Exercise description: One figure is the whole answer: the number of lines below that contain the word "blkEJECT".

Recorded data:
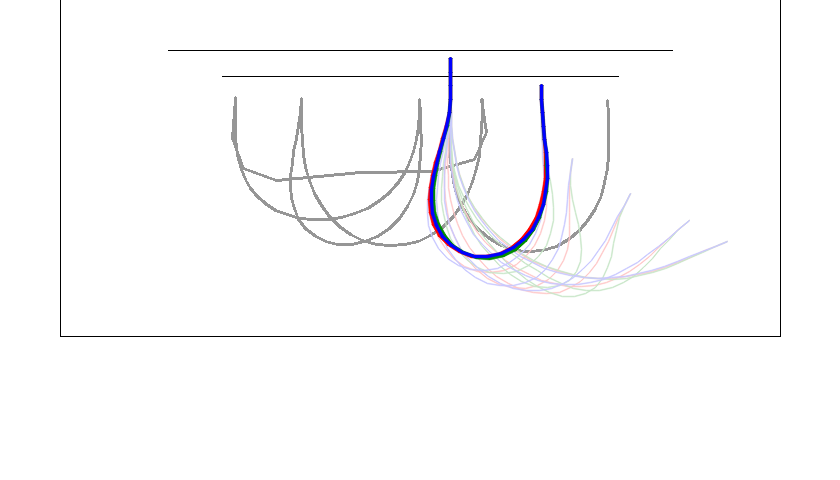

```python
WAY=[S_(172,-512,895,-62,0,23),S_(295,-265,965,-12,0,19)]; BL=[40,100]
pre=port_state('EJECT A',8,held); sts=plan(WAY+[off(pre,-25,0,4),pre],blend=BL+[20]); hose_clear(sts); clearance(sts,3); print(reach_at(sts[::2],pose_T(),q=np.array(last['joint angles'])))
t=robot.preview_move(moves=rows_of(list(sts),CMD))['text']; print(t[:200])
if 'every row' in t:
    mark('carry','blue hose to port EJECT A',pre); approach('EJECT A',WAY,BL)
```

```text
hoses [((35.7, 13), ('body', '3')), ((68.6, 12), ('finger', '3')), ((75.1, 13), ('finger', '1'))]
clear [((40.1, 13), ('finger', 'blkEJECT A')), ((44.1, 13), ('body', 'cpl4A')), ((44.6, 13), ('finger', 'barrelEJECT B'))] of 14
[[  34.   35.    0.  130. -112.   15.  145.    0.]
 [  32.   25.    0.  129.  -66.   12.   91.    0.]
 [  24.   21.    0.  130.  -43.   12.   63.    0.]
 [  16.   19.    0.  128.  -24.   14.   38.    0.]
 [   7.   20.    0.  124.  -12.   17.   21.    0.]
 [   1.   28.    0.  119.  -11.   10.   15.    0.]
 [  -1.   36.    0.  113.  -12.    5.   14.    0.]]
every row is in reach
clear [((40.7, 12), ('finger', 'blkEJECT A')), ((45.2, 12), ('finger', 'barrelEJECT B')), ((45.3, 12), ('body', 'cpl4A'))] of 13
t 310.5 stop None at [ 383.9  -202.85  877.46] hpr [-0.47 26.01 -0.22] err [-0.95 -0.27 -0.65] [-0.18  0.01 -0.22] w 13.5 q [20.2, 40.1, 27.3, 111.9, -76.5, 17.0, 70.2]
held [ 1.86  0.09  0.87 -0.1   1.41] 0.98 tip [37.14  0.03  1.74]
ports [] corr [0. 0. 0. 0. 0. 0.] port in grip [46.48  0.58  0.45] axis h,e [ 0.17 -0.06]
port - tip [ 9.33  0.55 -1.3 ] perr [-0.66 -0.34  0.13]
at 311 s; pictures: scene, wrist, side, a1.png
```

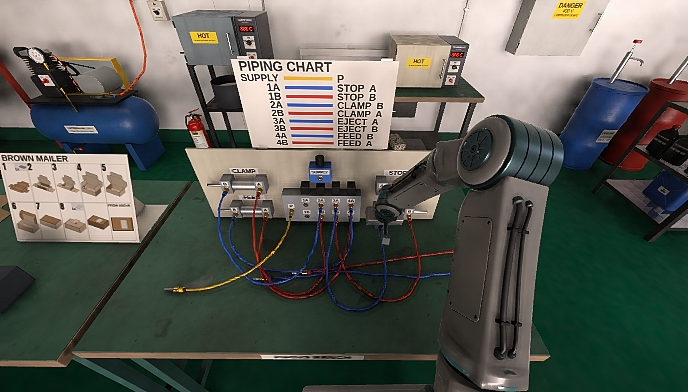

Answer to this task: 2